Starting next year, federal law will limit insurers' ability to charge higher premiums based on age; women cannot be charged more than men because they're women; pre-existing conditions cannot be used to deny or price coverage. What group is left from which insurers can recover some costs? The one without any clout: smokers. Still, Rhode Island, Vermont, Massachusetts and the District of Columbia recently voted to bar insurance companies from charging higher premiums to smokers. More states may follow.

In the U.S., 43.8 million people—19 percent of the total population—smoke. A number of these will need to access health insurance through the ACA. If they are subject to a 50 percent penalty, what happens? Chances are they get priced out of coverage. How does this advance the goal of covering more people? Even the American Cancer Society opposes this. Says a spokesman, "This is the population that needs healthcare the most. We are antismoking for sure, but we are not antismoker."

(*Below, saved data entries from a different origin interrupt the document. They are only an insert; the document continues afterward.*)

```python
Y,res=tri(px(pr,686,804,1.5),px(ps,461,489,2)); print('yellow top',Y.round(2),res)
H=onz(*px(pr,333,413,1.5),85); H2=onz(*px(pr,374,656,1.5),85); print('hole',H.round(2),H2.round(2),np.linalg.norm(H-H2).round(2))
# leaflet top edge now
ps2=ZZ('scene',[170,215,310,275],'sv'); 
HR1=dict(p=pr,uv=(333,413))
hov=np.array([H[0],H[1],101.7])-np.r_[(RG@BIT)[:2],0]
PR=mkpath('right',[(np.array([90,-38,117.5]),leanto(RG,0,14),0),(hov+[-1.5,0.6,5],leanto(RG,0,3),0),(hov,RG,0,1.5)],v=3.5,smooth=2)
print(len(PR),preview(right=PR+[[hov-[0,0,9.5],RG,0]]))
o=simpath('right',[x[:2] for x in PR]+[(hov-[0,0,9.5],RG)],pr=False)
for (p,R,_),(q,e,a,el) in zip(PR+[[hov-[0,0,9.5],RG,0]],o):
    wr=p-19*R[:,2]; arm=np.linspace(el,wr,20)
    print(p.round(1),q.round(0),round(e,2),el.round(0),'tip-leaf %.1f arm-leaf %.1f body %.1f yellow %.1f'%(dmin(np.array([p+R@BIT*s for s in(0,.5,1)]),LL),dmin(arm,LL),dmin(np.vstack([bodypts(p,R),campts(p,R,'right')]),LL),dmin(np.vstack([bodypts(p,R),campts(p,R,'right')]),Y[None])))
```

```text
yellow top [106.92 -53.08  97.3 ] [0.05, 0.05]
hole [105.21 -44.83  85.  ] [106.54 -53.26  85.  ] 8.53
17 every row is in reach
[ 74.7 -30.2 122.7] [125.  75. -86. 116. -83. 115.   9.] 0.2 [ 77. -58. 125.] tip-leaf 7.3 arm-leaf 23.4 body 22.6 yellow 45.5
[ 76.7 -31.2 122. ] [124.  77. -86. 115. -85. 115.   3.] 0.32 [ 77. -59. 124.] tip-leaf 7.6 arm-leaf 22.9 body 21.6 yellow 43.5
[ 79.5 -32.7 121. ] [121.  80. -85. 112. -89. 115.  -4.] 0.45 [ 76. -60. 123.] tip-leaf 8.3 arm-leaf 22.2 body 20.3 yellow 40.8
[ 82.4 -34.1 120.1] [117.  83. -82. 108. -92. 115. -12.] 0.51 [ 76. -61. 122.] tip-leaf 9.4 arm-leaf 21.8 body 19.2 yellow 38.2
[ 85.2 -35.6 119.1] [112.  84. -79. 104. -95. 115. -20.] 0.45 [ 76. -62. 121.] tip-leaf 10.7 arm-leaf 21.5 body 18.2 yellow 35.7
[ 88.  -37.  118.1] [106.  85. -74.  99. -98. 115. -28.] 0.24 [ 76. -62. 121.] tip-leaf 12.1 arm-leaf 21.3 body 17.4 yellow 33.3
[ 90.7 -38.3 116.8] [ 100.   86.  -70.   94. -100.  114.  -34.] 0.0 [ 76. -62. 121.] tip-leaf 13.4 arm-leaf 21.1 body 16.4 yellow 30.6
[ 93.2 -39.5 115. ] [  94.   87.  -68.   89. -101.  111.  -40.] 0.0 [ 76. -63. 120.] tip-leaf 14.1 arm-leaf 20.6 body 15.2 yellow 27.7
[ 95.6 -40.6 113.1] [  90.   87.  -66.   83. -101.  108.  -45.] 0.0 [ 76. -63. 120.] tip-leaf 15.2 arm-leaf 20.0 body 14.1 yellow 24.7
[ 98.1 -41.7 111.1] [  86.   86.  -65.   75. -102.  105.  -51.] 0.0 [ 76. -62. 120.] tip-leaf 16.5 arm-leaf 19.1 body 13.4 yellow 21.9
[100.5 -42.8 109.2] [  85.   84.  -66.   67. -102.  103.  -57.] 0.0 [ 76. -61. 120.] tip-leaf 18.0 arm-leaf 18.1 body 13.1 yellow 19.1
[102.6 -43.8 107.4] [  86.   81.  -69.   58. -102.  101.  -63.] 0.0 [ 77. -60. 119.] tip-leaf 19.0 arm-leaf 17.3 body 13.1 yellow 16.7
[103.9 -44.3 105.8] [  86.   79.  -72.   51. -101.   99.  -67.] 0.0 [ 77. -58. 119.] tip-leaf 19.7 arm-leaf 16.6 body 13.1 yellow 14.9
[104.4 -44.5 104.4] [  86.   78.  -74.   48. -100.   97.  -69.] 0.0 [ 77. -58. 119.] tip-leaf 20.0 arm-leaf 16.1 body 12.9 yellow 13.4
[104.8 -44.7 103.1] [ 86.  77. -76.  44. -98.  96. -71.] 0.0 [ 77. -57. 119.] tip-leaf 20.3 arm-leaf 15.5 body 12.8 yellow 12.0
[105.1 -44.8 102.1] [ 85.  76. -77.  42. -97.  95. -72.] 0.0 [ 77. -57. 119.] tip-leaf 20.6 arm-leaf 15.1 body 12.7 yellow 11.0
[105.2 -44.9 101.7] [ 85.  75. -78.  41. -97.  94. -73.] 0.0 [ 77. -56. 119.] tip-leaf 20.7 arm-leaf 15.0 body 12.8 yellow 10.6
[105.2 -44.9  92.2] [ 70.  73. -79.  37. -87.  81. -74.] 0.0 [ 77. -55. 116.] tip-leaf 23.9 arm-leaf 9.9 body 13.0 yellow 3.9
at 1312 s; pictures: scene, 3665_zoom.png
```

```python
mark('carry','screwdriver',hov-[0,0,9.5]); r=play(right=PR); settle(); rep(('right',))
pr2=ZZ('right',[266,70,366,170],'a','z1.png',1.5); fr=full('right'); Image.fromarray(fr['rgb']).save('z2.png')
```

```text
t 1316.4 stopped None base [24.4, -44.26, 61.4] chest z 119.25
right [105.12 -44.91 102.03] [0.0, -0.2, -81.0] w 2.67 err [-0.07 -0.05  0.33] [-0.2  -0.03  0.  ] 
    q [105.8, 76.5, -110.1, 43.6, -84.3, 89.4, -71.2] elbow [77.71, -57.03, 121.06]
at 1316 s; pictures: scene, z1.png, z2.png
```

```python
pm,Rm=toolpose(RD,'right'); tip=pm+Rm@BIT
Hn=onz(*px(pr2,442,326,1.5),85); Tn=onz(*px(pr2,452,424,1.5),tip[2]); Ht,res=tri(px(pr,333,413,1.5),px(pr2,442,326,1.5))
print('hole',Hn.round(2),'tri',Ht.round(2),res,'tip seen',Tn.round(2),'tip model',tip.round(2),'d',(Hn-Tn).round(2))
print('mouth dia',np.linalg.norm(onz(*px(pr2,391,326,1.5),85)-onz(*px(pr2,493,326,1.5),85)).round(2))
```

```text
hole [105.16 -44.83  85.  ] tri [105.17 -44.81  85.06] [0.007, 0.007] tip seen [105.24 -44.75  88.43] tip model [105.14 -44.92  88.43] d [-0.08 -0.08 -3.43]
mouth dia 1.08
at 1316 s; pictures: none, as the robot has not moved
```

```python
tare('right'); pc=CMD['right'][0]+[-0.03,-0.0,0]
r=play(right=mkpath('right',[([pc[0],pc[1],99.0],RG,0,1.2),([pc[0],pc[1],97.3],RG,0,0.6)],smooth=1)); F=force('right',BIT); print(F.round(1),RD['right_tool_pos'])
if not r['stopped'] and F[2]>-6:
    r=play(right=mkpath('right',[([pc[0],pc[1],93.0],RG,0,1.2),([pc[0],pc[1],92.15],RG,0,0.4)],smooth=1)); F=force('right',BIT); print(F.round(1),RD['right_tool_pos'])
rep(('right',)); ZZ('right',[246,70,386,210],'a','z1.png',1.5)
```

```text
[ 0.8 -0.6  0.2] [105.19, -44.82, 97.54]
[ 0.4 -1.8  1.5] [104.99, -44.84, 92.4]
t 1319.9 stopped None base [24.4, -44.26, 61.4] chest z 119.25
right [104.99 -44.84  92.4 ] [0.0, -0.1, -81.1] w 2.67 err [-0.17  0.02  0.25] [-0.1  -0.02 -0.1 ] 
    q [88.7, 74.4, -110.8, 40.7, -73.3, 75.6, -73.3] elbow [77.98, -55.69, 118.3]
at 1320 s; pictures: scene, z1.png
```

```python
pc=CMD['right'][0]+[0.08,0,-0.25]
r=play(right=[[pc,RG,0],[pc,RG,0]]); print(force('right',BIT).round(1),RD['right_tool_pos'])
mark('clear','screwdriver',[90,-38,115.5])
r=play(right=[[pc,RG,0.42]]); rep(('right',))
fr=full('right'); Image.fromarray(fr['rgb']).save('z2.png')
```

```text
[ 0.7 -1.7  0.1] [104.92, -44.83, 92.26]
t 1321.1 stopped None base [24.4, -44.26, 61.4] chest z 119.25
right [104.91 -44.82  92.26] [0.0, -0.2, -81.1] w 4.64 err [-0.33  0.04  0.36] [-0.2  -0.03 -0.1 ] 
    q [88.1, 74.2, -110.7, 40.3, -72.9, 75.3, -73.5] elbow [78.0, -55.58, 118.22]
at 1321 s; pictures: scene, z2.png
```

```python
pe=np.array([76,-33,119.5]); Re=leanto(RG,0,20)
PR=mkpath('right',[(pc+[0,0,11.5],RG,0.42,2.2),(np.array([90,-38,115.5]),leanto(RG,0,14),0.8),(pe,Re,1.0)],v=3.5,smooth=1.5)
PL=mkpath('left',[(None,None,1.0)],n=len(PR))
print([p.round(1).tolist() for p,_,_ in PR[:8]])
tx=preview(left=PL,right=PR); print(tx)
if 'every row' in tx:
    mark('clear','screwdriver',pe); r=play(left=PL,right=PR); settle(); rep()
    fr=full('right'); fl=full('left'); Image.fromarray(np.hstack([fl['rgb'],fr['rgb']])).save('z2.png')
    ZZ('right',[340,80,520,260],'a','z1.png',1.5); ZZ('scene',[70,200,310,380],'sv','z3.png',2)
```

  • The Confusion Factor: Those of us in the insurance industry sometimes forget that people who don't work in our industry regard insurance as something to avoid thinking about.

Three years after passage of the ACA and months before major provisions take effect, two-thirds of Americans say they have too little information to know how the law will affect them. A Kaiser Health Tracking poll found that overall, Americans' awareness of key elements of the law has declined somewhat since passage when media attention was at its height. The survey also found that the public is not tuned into decisions states are making today about how to establish the insurance exchange marketplaces.

That kind of apathy is fertile ground for misinformation.

The survey discovered that 47 percent of those polled mistakenly believe illegal immigrants can receive subsidies to purchase health coverage, 40 percent incorrectly believe a government panel will be created to make end-of-life decisions for Medicare beneficiaries, and close to 60 percent were mistaken that health spending rose faster than usual in recent years, when, in reality, it has declined.

Electoral Politics

Rising rates, massive confusion and the potential for fraud. All this could combine to sour the public on the ACA going into next year's mid-term elections. Mix in vested economic, electoral and ideological interests on both sides who could profit by fighting yet another battle and you have the makings of a political donnybrook.

Still, it might not happen. People are used to keeping their children on their healthcare plans until age 26. By the time the next election rolls around, they may well be accustomed to having their preexisting conditions covered and not getting cancelled just because they get sick. Convincing people that they should support taking away the basic fairness that they now enjoy will be a very tough sell.

No matter what happens, the ideological warriors on both sides will try to spin the implementation of Obamacare to their political advantage. Advocates will call it a success and opponents will proclaim it a failure.

Three years after the final vote for approval in Congress, the debate about healthcare reform is not over. It may continue for the foreseeable future.